Other important limitations include how vaccines work. There are already potential (and significant) benefits after the first dose. Most of the models of COVID-19 that I see currently do include a period of a few weeks from the first to the second dose, and a benefit after the first dose. The 'all-or-nothing' protection and apparent absence of the delay are odd in a current compartmental model. It could easily be remedied by creating more compartments, without having to switch to something as complex as an agent-based model.

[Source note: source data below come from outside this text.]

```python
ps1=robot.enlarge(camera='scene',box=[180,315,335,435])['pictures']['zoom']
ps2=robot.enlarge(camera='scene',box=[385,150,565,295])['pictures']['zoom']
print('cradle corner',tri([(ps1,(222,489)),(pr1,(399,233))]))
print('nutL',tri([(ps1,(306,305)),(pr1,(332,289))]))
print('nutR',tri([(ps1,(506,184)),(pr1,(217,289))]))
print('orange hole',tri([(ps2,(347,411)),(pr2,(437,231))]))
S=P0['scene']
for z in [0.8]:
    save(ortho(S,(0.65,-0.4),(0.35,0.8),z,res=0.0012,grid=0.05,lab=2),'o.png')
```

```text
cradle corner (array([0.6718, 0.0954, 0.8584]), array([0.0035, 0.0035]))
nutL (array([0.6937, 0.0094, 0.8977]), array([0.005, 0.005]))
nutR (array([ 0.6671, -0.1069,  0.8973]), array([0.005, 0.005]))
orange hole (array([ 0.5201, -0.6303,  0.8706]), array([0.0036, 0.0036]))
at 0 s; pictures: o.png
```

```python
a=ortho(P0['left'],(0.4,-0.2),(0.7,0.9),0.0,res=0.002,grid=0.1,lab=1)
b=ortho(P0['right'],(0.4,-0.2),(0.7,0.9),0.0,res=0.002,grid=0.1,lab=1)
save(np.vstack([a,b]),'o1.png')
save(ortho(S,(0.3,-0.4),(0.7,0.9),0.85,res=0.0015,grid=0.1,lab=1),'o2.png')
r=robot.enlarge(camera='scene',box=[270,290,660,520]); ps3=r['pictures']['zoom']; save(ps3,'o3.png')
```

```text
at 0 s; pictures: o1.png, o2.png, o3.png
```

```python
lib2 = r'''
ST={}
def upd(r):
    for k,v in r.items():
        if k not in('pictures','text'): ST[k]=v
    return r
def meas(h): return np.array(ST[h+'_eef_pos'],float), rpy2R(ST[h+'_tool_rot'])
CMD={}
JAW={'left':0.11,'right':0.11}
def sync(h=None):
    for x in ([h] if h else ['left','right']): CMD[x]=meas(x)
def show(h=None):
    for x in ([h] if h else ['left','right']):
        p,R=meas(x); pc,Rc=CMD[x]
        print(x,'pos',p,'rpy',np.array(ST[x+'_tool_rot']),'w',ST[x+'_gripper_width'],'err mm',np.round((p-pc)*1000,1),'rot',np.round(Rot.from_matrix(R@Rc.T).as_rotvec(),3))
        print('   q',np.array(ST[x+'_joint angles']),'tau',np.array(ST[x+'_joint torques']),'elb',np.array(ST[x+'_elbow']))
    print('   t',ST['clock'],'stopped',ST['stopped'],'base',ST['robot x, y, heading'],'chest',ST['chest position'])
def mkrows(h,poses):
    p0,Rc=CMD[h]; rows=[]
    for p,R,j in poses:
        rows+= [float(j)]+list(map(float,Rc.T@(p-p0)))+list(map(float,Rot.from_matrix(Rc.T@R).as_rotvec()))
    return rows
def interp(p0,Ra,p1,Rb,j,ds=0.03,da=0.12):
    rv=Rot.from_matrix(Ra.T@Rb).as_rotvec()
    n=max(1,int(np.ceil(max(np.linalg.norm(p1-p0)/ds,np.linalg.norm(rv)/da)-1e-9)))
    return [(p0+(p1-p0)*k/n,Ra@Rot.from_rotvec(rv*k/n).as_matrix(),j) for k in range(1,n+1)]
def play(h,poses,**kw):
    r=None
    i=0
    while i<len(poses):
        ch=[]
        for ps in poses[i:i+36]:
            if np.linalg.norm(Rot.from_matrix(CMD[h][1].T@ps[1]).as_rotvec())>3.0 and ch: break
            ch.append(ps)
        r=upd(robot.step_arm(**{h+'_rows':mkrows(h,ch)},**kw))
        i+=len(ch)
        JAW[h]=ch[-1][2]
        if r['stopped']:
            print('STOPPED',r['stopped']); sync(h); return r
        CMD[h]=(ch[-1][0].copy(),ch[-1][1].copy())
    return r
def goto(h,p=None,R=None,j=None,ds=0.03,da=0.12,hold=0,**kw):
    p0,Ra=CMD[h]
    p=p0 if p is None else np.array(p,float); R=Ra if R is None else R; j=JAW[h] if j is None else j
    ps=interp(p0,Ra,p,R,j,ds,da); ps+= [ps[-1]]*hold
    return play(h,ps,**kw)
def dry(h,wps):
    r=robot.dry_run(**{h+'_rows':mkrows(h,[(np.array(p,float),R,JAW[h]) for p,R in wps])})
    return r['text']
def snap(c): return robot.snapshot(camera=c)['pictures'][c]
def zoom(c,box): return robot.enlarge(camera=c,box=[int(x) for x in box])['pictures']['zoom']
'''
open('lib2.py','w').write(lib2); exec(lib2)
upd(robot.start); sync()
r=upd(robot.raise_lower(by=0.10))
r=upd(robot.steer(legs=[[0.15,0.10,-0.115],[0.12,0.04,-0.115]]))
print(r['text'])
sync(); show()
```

Finally, the implementation of non-pharmaceutical interventions is heavily simplified. By lumping them together (plus the level of adherence), it should then be impossible to make any suggestion about specific interventions. For example, it would be difficult to look at the role of adherence separately from physical distancing or mask wearing. I thus find the discussion problematic, because it refers to "moderate level of physical distancing" and "adherence" by themselves. Even the conclusion that we should continue efforts "including masking, social/physical distancing, ventilation, and hang hygiene" can be misinterpreted by the readers: they may think that the model tells us that we need to continue doing all of the above, whereas results tell us that interventions lowering the contact rate (in general) are beneficial (which is obvious from an epidemiological standpoint). I do not disagree with the viewpoint that interventions are necessary during the vaccine rollout -- I merely emphasize that lumping all interventions together is a heavy simplification that should then severely limit how public health messages are constructed.